Rags Morales’ art is pretty solid for this issue, but in a lot of ways, he’s given a task that is almost impossible. What happens in this story is so all over the place that it would be almost impossible for any artist to really visually tell the story in any coherent way. Let’s just say that, through no real fault on the part of Morales, this book utterly fails the old, “read it without reading the words and see if you can still tell what’s going on” test. But still, Morales delivers exemplary facial expressions (although Superman’s grin on the final page looks like he’s busily filling his Kryptonian Battle Armor with fresh jizz), and, considering Morales is called upon to draw everything from Fifth Dimensional cartoony imps to Superman with a lion head, he shows a lot of range in the issue.

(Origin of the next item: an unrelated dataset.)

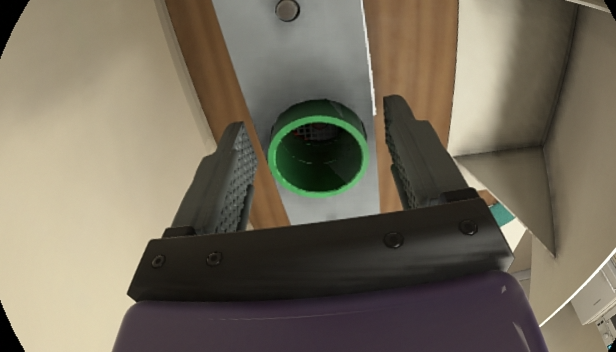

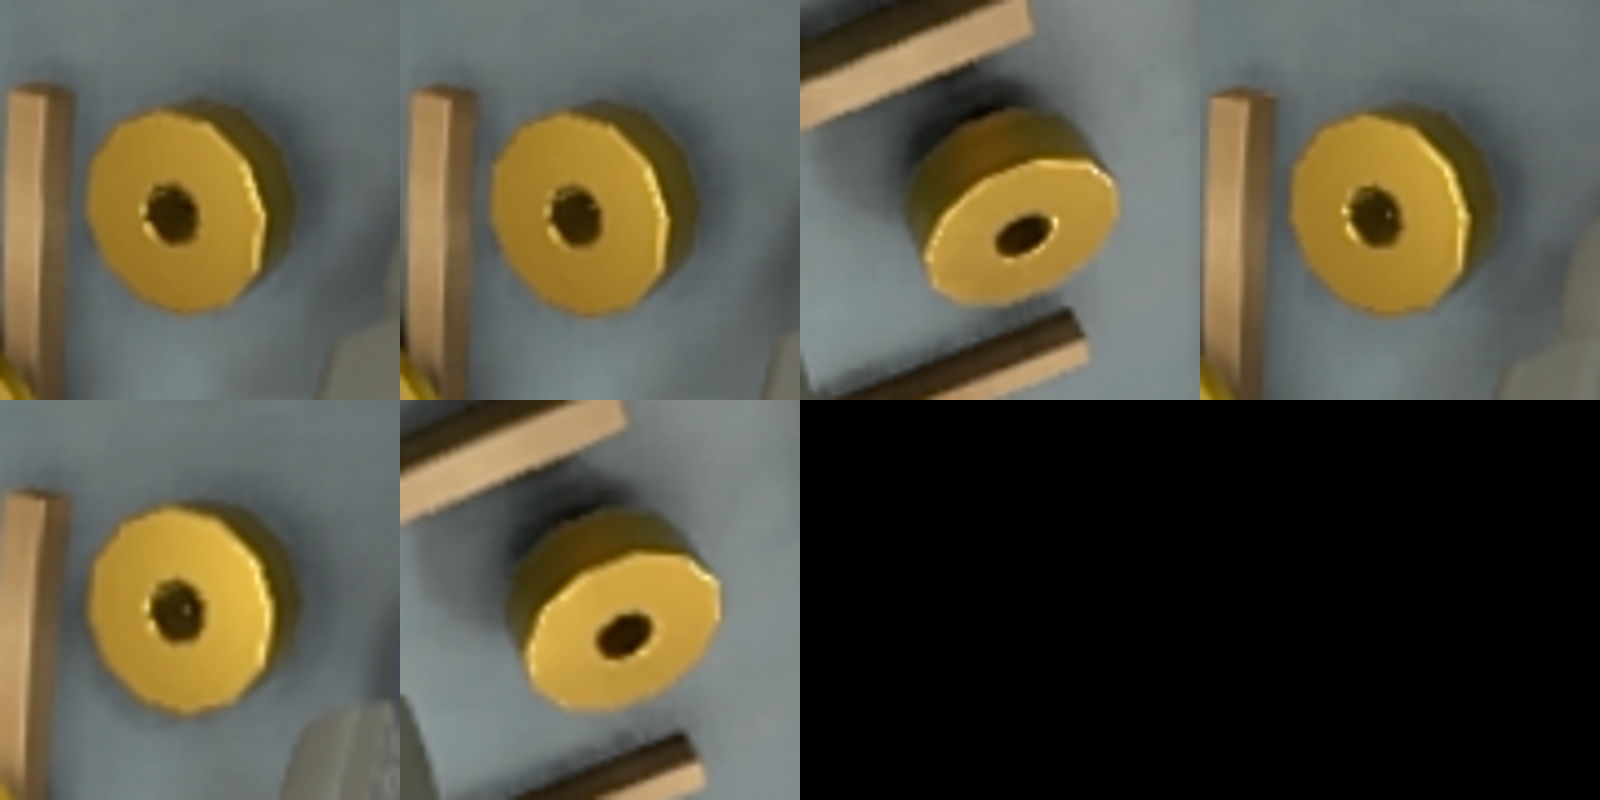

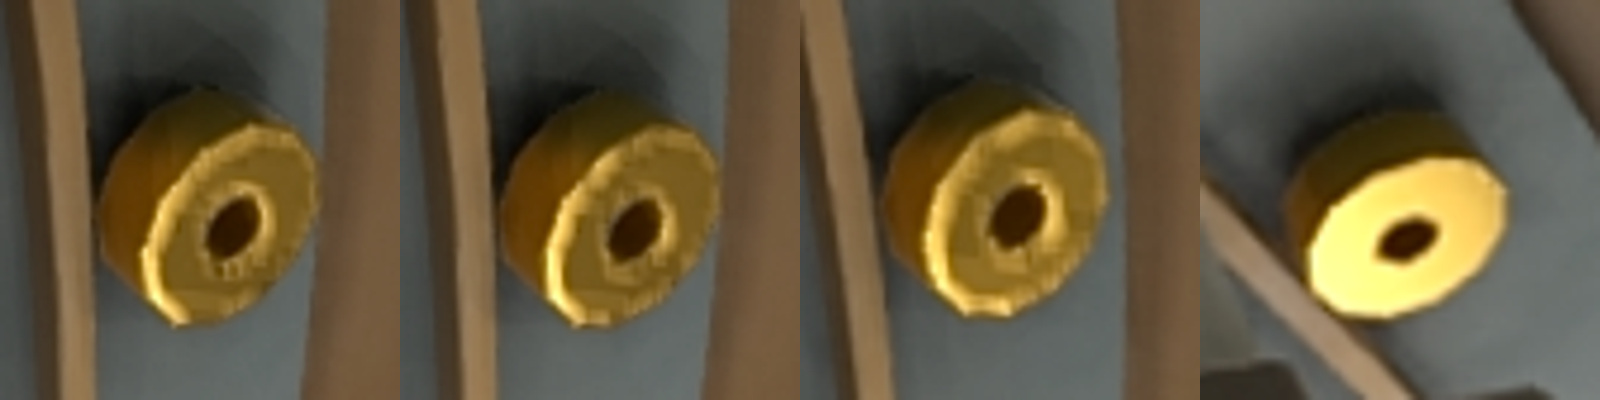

Grant Morrison has had eighteen issues of Action Comics to try to make another grand statement about Superman… but this one falls a little short. We spend a lot more time with Mr. Mxyzpltk and his buddies than we do with Superman, all to wind up hearing that Superman is an inspiration to Americans. Again. Action Comics #18 has a message to deliver, and Morrison makes sure we hear it, regardless of whether or not the story tells it on its own. It’s sure as hell no All-Star Superman, and while I can appreciate that Morrison was at least trying to shoot for the moon with his run, I think I’m ready for some new blood on this book.